Billy soltó una carcajada nerviosa.
—¿A casa? Ésta es mi casa.
—Billy —dijo Leida con decisión—, existen leyes que…
—Escúchame bien —dijo Billy, que ahora estaba furioso. Su voz se quebró de una forma extraña, como le ocurrió aquella ocasión en que lo abofeteé—, no me cuentes gilipolleces sobre leyes. Mi padre es abogado, así que ya sé qué es la ley. ¿Acaso no lees los periódicos? El Tribunal Supremo abolió aquellas leyes.
—La policía… —insistió Leida.
—Atrévete —Billy se había convertido en el Animal y trataba de mantenerse en cabeza—. Tienes todas las de perder. Ni soy menor ahora, ni lo era cuando conocí a Harlan. Tú le cediste oficialmente mi custodia a mi padre y durante todos aquellos años no usaste ni una vez tus privilegios de visita. No demostraste ningún interés en mi educación moral, así que ahora no vengas aquí a lamentarte. Ni en la policía ni en el tribunal te harán puñetero caso.

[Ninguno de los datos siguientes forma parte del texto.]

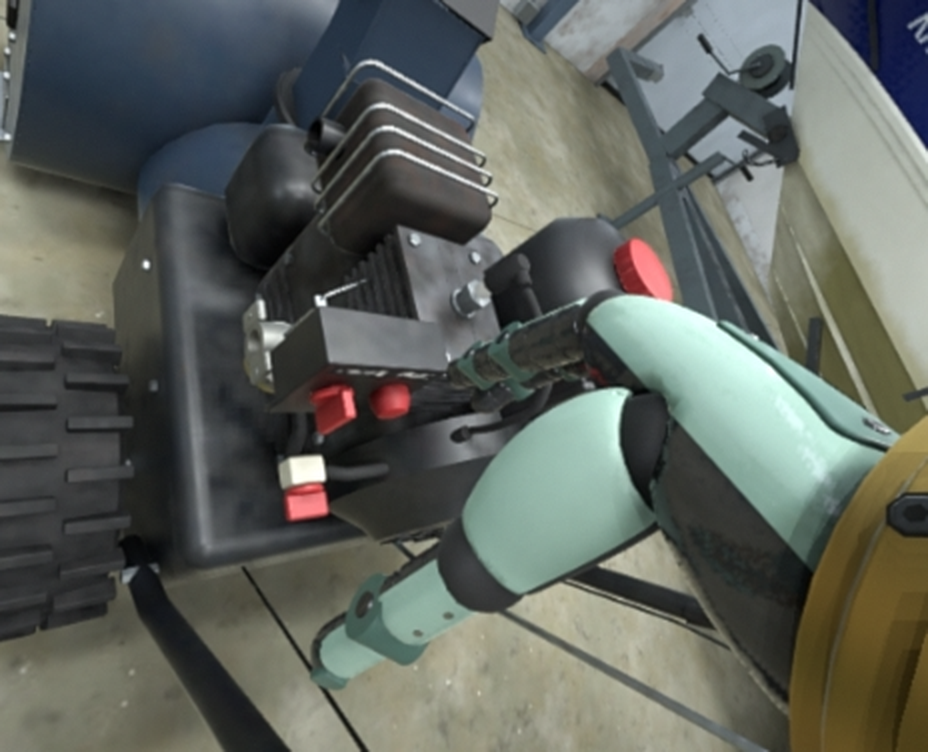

—Los padres tienen derecho legal a secuestrar a sus hijos, si es por su propio bien —dijo Leida. Probablemente, había estado leyendo historias de padres que se veían obligados a secuestrar a sus hijos para rescatarlos de las manos de cristianos fanáticos.
—Atrévete —replicó Billy— y te denunciaré por agresión.
—Dios os castigará a los dos —lloriqueó Leida.
En dos pasos, Billy se plantó junto a la puerta y la abrió. En el exterior, lloviznaba débilmente.
—Fuera de aquí —dijo.
Leida recogió en silencio su bolso y sus guantes, y salió sin tan siquiera mirar a Billy. Suponemos que comprobó si las observaciones legales de Billy eran ciertas, porque no volvimos a saber nada de ella. Sin embargo, Leida había interferido en nuestras vidas y nos había dejado su sufrimiento.
Aquél no fue el único sufrimiento: hubo más. Joe y Marian tenían una hija casada que vivía en Chicago. Durante las dos últimas semanas de junio, envió a sus tres hijos a visitar a los Prescott. Eran dos niños y una niña, de edades comprendidas entre los cinco y los ocho años. Los tres tenían el pelo rubio y rizado, y eran las criaturas más encantadoras y alegres del mundo. Se pegaron a Billy, lo cual no me extraña, puesto que él también tenía sus momentos infantiles y le encantaba jugar con ellos. Conmigo también jugaban, aunque se mostraban algo más tímidos. En las tardes soleadas, cuando jugábamos con cámaras de neumáticos y flotadores con forma de animales, la piscina de los Prescott se llenaba de gritos infantiles, chapuzones y risas. Aún me parece ver a Billy intentando subirse a un pato enorme, fingiendo que no podía y dejándose caer otra vez en el agua, lo que provocaba las risas y los chillidos de los niños. Joe y Marian, sentados en la terraza, nos observaban y sonreían con benevolencia.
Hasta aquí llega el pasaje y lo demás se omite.